When nicotine was applied to the solution bathing the slice, this potentiation failed to occur. The blockade of STDP could be overcome, however, by increasing the electrical activity of the post-synaptic cell, indicating that the pairing procedure was less effective, but not defunct. The group found that nicotine's net effect was to enhance the release of a major inhibitory neurotransmitter, called GABA. In the context of the synapse, the post-synaptic neuron would thus be bombarded by copious amounts of GABA, which would then dominate the input summation. These actions decrease the likelihood that the post-synaptic neuron will fire, thereby interfering with the concomitant activation of both synaptic partners and interfering with STDP.

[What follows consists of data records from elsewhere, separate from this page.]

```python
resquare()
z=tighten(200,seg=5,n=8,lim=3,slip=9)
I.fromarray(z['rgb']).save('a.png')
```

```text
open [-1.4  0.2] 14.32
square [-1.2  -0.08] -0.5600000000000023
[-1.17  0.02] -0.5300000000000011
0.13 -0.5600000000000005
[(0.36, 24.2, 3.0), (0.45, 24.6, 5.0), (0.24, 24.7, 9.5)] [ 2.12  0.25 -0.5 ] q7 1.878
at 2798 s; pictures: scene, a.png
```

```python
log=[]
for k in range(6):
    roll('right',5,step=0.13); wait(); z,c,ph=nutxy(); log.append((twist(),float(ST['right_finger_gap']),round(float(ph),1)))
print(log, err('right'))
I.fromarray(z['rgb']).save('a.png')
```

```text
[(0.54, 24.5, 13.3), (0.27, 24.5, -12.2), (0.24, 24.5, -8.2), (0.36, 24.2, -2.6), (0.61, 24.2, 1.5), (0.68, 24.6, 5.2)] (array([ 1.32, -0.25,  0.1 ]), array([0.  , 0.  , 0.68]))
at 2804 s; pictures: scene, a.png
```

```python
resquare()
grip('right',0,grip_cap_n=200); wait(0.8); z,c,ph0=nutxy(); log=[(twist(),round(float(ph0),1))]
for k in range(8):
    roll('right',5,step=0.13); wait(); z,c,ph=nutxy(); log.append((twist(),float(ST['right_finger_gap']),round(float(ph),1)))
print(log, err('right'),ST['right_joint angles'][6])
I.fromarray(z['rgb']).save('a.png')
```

So how does impeding STDP, a process thought to provide the cellular foundation for an adaptive nervous system, enhance cognitive function in certain individuals? This question brings us back to attention--the ability to concentrate on relevant stimuli while ignoring that which is irrelevant. During PFC-based cognitive behaviors, the neural activity in the PFC may increase to distracting levels. By enhancing inhibitory neurotransmission, nicotine may enhance the "signal-to-noise" ratio, thereby improving attention selectivity. This may be particularly beneficial to smokers who are accustomed to high nicotinic stimulation, as well as individuals with cognitive impairment, as both these groups are functioning suboptimally in the absence of nicotine.
And what about normal individuals, whose cognitive functioning is often impaired with nicotine? Such "drug-free" individuals are probably already performing at or near their optimal level of performance. As a result, increasing nicotinic stimulation and interfering with STDP will have negative effects in most situations. It is possible, however, that even in "normal" individuals, nicotine may enhance cognitive function under extreme task demands. During such tasks, which necessitate intensified attention over a prolonged period of time, optimal performance may be facilitated by nicotinic stimulation.
*My explanation of synaptic transmission describes, specifically, a chemical synapse. These are the predominant form of synapses in the brain, but neurons can also be connected by channels called "gap junctions." The openings of these channels allow ions to flow from one neuron to the next, enabling electrical signals to pass directly between neurons. This type of connection is called an electrical synapse, and the transmission of information is much more rapid than at chemical synapses.